I don't think I can delete it totally, but I'm not sure why it was running at 99 percent. As soon as I killed it in the Windows Task Manager, everything got quiet! (My fan turned off blowing on high)

Since I killed it there isn't really any lag, and my CPU is running at 4-7 percent (peaking at 30 percent rarely).

I'm not sure why this problem resulted recently, maybe it's having a conflict with my USB mouse? I'm going to try disabling that exe in the registry and see the touchpad still works (like it does now).
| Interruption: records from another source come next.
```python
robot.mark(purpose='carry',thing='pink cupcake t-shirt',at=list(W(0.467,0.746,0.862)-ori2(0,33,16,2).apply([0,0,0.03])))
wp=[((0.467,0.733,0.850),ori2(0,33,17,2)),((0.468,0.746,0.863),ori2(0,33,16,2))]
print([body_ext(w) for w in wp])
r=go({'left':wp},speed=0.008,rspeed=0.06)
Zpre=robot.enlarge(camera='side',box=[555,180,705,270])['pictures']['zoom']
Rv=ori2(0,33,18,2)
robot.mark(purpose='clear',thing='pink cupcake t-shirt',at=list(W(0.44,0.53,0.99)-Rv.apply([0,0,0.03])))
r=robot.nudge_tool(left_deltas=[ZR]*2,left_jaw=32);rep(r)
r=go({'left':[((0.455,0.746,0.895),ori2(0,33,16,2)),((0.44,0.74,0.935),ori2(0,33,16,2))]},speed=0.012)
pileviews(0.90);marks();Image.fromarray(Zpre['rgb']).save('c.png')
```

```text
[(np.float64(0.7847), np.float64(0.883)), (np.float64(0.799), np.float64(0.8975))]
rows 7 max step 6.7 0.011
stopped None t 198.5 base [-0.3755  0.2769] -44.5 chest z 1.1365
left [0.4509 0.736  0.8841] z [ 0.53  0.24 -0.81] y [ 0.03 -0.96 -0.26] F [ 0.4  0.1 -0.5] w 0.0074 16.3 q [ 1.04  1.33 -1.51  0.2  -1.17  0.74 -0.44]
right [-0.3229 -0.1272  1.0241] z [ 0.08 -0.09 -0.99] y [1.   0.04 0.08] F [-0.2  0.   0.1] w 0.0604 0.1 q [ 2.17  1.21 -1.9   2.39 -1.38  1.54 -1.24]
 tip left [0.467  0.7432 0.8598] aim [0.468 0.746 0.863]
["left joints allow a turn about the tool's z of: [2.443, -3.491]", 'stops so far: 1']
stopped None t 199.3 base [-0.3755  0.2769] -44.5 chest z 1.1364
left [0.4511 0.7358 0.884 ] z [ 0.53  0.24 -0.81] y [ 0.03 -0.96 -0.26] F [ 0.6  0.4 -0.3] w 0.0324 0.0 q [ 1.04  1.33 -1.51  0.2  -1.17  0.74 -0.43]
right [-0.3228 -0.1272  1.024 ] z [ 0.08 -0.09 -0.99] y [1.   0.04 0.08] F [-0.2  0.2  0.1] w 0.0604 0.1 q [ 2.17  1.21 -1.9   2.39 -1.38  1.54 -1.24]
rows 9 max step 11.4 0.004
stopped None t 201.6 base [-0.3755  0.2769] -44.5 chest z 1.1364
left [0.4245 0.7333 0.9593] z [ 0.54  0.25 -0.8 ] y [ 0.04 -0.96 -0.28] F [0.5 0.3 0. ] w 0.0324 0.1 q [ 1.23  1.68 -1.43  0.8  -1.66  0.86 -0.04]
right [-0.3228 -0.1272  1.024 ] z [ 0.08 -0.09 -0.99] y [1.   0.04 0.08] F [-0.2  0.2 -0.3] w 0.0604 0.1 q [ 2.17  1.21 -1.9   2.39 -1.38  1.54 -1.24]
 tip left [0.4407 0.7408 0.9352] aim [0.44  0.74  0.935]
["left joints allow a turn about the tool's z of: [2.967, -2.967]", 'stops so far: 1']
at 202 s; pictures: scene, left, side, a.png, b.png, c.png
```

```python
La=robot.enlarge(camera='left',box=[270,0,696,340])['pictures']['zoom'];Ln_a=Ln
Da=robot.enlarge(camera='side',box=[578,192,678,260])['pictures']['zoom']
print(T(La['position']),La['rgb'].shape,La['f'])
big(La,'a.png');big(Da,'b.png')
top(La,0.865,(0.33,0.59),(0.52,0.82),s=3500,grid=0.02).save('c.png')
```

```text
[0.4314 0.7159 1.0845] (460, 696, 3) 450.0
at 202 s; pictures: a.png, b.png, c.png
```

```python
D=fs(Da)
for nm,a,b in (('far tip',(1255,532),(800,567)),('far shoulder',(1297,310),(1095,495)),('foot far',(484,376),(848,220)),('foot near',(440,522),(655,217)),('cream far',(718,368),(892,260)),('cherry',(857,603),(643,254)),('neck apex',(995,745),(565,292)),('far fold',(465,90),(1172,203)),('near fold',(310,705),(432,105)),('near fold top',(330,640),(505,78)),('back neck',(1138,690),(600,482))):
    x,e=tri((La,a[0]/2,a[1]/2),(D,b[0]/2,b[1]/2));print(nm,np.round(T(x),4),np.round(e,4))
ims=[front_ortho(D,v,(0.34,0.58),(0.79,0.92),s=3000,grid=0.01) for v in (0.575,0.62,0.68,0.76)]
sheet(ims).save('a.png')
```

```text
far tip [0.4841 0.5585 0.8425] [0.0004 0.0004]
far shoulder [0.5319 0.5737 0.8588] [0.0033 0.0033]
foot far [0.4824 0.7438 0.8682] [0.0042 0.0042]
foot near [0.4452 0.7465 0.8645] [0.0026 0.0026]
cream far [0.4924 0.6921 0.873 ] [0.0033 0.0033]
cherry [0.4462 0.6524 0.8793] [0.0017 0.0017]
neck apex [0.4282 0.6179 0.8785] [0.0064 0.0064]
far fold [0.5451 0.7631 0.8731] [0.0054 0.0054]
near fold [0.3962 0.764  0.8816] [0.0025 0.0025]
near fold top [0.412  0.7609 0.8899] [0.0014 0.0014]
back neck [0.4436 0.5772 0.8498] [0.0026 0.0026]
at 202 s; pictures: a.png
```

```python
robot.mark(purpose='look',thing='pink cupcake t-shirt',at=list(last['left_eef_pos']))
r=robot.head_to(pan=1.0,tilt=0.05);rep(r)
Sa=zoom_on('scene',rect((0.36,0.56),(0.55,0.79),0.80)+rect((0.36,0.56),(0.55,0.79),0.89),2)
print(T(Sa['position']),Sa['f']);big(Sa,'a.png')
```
I'm still going to try a bunch of the suggestions here to see if theres any other possible things slowing the computer. Thanks for all your help!!!!!!!!
posted by jkl345 at 8:12 PM on February 19, 2007


You'll probably find that syntpenh is necessary to make the touch-pad's scrollbar functions work properly, and perhaps its two-fingered-tap-means-right-click feature as well. If you can live without those, you don't need syntpenh.
posted by flabdablet at 2:17 AM on February 20, 2007


Crap, my Asus laptop just started doing this too! Thanks for asking the question: I'm going to have to go read all the answers more thoroughly now. (Very irritating! It took me like ten minutes to make this comment!)
posted by trip and a half at 2:43 AM on February 20, 2007


Best answer: AnswersThatWork doesn't like syntpenh much, and I've generally found their opinions reliable.